PERSONNEL D’ADF
Les protestataires déclarent que le nouvel accord du Soudan, conçu pour faire redémarrer la transition vers un régime civil, ne limite pas suffisamment le pouvoir des forces armées.
La junte militaire du pays a conclu cet accord au début décembre avec un ensemble de groupes politiques et commerciaux de Khartoum. L’accord fait appel à la nomination d’un nouveau premier ministre, au retrait de l’engagement des forces armées dans la politique et de vastes secteurs de l’économie, et au démarrage d’une nouvelle transition de deux ans vers un régime civil.
« Les objectifs de l’accord incluent l’établissement d’une autorité civile complète, la création d’un climat politique libre et la conclusion d’une entente finale avec la plus grande participation politique », a déclaré à la BBC en décembre Al-Wathiq al-Barir, porte-parole de l’Alliance pour la liberté et le changement (FFC), l’un des signataires de l’accord.
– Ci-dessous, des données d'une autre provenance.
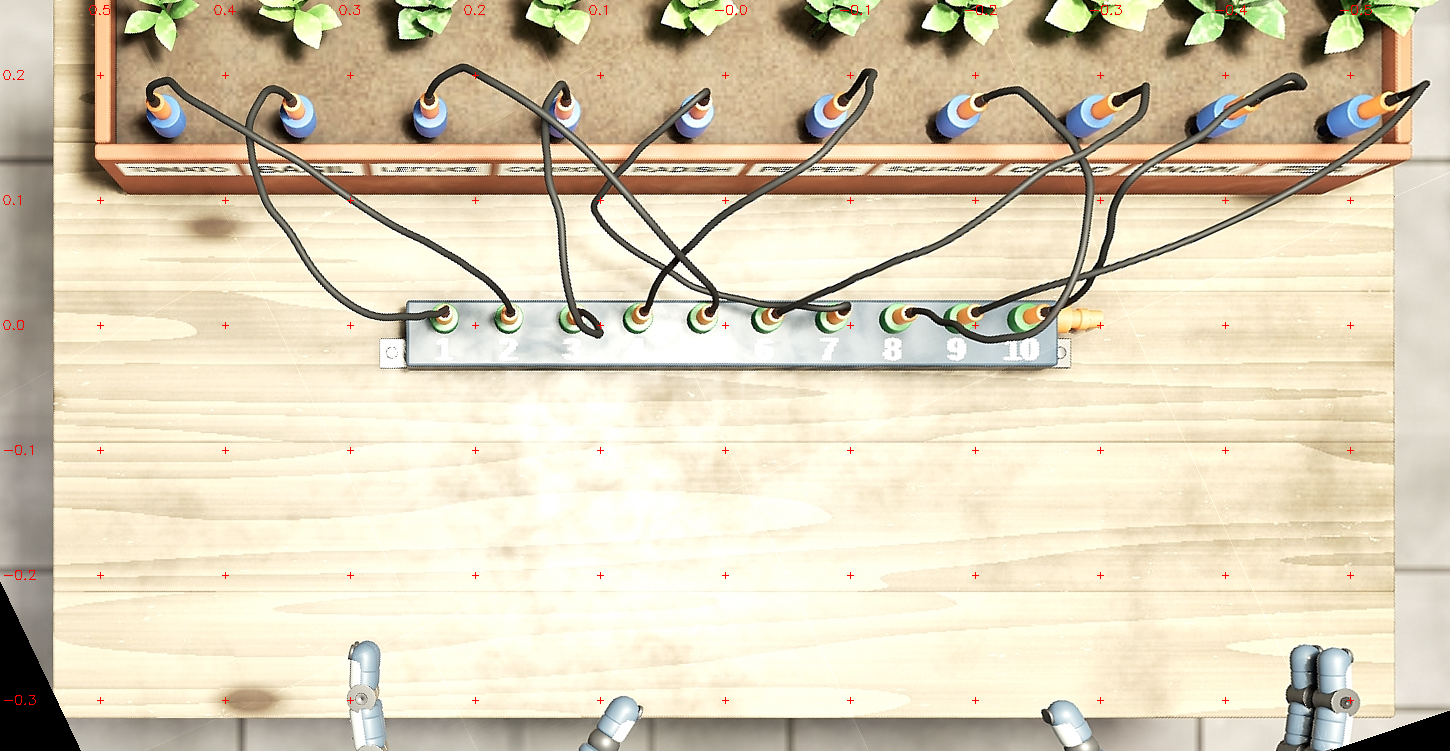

Alaaeldin Awad Mohamed Nogoud, porte-parole de l’Association des professionnels soudanais, autre signataire, a déclaré à Al Jazeera que l’accord offre la meilleure voie vers le retour à un régime civil, plus d’un an après la saisie du pouvoir par la junte dirigée par le général Abdel Fattah al-Burhan.
Toutefois, les manifestants critiquent la durée de la transition et le manque de prise de responsabilité par les leaders du coup d’État.
« Le problème majeur est le fait que les leaders du coup d’État, Burhan et Hemidti, restent au pouvoir. Des gens ont été tués, blessés, détenus [pour avoir manifesté] et ils continuent sans assumer la responsabilité », déclare le cinéaste soudanais Hajooj Kuka à la BBC.
Le coup d’État a provoqué le désarroi politique et économique au Soudan, avec des manifestations quasi-hebdomadaires au cours desquelles les forces de l’ordre ont tué plus de 120 protestataires.
Il a aussi causé la suspension de plusieurs milliards de dollars en assistance internationale et de l’accès aux marchés financiers. Les chefs de la junte ont essayé d’atténuer ces pertes en triplant les impôts, en augmentant les charges pour les services gouvernementaux tels que l’émission des passeports, et en faisant grimper le coût du carburant.
Dans le pays, l’inflation de base est passée de 160 % avant le coup d’État à plus de 440 % un an plus tard.
L’accord fournit la preuve de l’échec du coup d’État militaire, déclare M. Nogoud.
Il ajoute que « l’armée n’est plus capable de diriger le pays ».
L’accord de décembre crée une certaine structure. Les détails de la transition (quand et comment elle se produira) doivent toujours être négociés. Ces négociations étaient censées débuter le 9 janvier.
Lors d’une allocution nationale le 1er janvier, le général al-Burhan a déclaré qu’il s’est engagé à élargir le consensus lorsque les négociations avanceront, selon Radio Dabanga.
L’accord manque toujours de fournir de nombreux détails et il ignore les nombreux problèmes hors de la capitale, selon la déclaration d’Alan Boswell, directeur du projet de la Corne de l’Afrique pour l’International Crisis Group, à Al Jazeera.
« Cet accord n’est pas un plug and play ; il y a toujours du travail à faire », dit-il.
Bien que l’accord n’inclue pas de nombreux détails cruciaux, Kholood Khair, fondatrice du groupe de réflexion soudanais Confluence Advisory, déclare qu’une chose est claire : il place la responsabilité pour faire sortir le Soudan de son bourbier actuel carrément sur les épaules des leaders civils futurs.
Elle dit à Al Jazeera : « Les généraux ont le plus à gagner avec cet accord. Il exerce très peu de pression sur les généraux pour qu’ils concèdent leur pouvoir ou leur actif. »
L’armée soudanaise est fortement impliquée dans l’économie du pays, depuis les cultures jusqu’aux champs de pétrole et aux contrats du secteur de la défense. Bien que la structure de l’accord exige le retrait de l’influence militaire dans les secteurs non militaires de l’économie, le mécanisme de ce retrait demeure vague.
Pendant ce temps, l’armée continue à recevoir la part du lion dans le budget national du pays : 28 %, comparé à 3 % pour la combinaison des secteurs de la santé et de l’éducation.
Puisqu’un certain nombre de groupes, en faveur de la junte aussi bien que de la démocratie, ont été exclus des négociations qui ont établies la structure de l’accord de décembre, la mise en œuvre de l’accord demeure incertaine, selon M. Boswell.
« Les gens qui ont signé cet accord ne représentent pas très bien les groupes hors de la capitale ou dans les zones de conflit », déclare-t-il à Al Jazeera.
Les critiques craignent que l’exclusion des groupes militants signataires de l’accord de paix de Juba en octobre 2020 n’enflamme de nouveau le conflit auquel ces accords ont mis fin.